Whenever there is an interesting question that I have knowledge about that I happen to see and I happen to have time to respond to in detail lol.
I appreciate it. I studied human sciences but as you know everything is taught through a Marxist lense so you don't get to explore concepts like that. I've heard of those groups before but never presented so succinctly. A++
The awesome thing to understand once you know this type of information is that people are just people. Niggers aren't bad, they are just different. Not all white people are puzzle solving geniuses there's a shitload of retards out there. Not all Asians are hive minds. Our genetics give us our baseline ranges of advantages and disadvantages. Our cultural, ethnic, and homelike environments provide a great deal of individualized pressure on what we do within those ranges.
The problem we have as a society isn't hate and xenophobia, it's not allowing people to understand that not everyone can be a rocket scientist or a basketball player or a writer.
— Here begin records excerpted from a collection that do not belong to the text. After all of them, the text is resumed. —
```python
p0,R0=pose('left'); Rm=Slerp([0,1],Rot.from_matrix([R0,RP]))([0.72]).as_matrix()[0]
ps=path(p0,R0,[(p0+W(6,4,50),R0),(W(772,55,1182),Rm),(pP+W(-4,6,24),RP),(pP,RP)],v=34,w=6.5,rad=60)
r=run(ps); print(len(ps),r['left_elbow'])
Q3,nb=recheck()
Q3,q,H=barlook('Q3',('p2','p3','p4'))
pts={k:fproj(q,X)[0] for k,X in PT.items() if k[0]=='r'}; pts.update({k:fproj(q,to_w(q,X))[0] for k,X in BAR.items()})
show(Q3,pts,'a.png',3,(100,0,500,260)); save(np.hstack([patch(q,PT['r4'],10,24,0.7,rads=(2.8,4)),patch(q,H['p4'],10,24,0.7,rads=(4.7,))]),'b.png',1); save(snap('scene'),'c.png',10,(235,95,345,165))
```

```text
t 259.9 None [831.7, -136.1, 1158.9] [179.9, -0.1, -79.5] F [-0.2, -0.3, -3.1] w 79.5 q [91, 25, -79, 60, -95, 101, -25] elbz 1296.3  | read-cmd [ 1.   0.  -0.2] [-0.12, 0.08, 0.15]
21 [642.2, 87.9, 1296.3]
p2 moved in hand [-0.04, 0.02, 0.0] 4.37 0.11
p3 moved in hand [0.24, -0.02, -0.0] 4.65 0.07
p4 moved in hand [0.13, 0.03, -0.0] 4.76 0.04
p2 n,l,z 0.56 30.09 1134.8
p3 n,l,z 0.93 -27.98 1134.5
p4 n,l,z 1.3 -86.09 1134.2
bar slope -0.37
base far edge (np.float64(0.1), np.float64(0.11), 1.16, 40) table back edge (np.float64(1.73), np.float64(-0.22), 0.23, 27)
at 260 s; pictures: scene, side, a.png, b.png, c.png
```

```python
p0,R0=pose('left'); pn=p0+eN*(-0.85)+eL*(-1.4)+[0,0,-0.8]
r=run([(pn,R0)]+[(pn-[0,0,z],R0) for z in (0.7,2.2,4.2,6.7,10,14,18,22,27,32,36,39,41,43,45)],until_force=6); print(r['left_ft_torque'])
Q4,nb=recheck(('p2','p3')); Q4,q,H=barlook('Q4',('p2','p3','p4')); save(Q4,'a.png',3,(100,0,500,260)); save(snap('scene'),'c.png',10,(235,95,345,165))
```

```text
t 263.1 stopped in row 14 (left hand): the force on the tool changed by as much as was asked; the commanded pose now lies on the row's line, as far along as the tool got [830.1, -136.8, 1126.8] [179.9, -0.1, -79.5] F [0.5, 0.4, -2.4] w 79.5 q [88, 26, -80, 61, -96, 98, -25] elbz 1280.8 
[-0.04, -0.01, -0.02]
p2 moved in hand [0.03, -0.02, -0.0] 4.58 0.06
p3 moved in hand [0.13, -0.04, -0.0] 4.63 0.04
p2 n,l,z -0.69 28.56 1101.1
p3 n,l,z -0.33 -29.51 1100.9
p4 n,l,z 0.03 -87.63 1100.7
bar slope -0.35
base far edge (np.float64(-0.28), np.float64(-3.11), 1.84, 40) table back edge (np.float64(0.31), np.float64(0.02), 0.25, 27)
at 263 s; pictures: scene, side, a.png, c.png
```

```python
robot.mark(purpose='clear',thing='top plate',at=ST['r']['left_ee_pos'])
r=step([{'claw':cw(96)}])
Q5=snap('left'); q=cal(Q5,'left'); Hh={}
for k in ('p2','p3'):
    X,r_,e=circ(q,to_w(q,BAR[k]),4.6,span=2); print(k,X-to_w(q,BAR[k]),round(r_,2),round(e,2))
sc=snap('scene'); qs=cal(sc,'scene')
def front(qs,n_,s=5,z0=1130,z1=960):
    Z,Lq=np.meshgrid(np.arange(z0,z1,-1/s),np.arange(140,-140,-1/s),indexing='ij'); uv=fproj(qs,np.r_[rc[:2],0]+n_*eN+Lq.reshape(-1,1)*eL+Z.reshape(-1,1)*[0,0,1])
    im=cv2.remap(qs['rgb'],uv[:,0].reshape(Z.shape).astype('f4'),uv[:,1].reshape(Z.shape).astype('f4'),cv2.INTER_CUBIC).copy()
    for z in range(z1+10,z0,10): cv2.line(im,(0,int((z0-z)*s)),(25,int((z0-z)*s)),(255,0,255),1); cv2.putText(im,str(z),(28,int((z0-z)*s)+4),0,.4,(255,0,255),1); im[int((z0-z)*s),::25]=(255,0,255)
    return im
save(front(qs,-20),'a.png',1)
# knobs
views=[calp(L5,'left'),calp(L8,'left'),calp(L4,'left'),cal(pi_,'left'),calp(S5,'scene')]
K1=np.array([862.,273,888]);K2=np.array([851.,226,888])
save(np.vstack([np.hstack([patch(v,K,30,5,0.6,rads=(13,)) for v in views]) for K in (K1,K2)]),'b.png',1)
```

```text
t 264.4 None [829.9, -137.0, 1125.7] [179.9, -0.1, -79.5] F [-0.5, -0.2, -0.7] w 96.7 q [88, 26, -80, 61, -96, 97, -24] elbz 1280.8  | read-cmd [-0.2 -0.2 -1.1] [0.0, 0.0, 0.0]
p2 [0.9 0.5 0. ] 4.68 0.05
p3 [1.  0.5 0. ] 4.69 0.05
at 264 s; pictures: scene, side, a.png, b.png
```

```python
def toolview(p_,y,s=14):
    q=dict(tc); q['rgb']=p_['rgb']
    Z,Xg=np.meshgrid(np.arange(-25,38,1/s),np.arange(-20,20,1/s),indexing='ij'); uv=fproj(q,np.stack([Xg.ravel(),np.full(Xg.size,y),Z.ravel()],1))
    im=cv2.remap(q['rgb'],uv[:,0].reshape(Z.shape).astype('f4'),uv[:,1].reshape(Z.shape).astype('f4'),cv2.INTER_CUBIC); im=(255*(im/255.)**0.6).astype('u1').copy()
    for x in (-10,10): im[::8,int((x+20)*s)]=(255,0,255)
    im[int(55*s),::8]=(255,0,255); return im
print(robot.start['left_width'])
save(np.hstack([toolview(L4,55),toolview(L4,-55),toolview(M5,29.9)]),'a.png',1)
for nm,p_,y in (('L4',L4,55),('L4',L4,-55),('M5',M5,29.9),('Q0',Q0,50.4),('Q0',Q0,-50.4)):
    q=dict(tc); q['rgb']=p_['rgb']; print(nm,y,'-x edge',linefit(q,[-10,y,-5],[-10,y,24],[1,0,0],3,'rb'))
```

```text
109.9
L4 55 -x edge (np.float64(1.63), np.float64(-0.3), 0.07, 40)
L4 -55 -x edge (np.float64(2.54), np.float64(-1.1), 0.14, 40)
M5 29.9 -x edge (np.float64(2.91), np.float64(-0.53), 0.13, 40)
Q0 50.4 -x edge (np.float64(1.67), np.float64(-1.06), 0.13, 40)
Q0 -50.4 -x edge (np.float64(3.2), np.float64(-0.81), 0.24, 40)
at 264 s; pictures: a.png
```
That we should work towards understanding our limits, pushing ourselves to maximize our strengths and minimize our weaknesses, and allow us to acknowledge that genetic subspecies have always and will always work better in their own environments than in forced inclusive social structures. Day geckos and leopard geckos are both geckos, but they have evolved to be great at very different things. We need to stop trying to think any of us are simply better or worse, and realize we are better or worse at certain things because our evolution has given us those advantages and we should be celebrating and promoting them. I think we get wrapped up in their "emotional control" scheme on both sides. We don't have to hate to understand, and we don't need to wipe reality away to protect people's feelings.
That's a whole other angle on this and I couldn't agree more.
Shoving every differently-shaped piece into the same round hole isn't doing us any favors. For as much as the progressives like to "celebrate differences", they can't admit that different cultures have different strengths, weaknesses and needs. These distinctions are evident among people of somewhat similar genetics, much less the races.
In Germany, they have different education tracks for students depending on their aptitude and interest. If someone wants to go into a trade, they will start that path in a middle/high school geared towards them. Similar for college-minded.
How much more effective could we be if we recognized that we are not all the same and worked constructively within that mindset? Maybe if little black kids had a school that was structured for their aptitudes, they would not be so frustrated trying to fit within a system that's not designed for them.
Aww thanks. There are lots of intertwining and cultural pressures and sub species isolation as well, but those are more recent and less overall impact full as the big picture movements and breeding.
The single common ancestor theory is all that you hear now. Did these groups (minus homosapiens) appear around the same time? Or do they follow the pattern of increased complexity over time? Were there ever advanced societies within those groups before intermingling, as described in myths/stories like Lemuria or Hyperborea?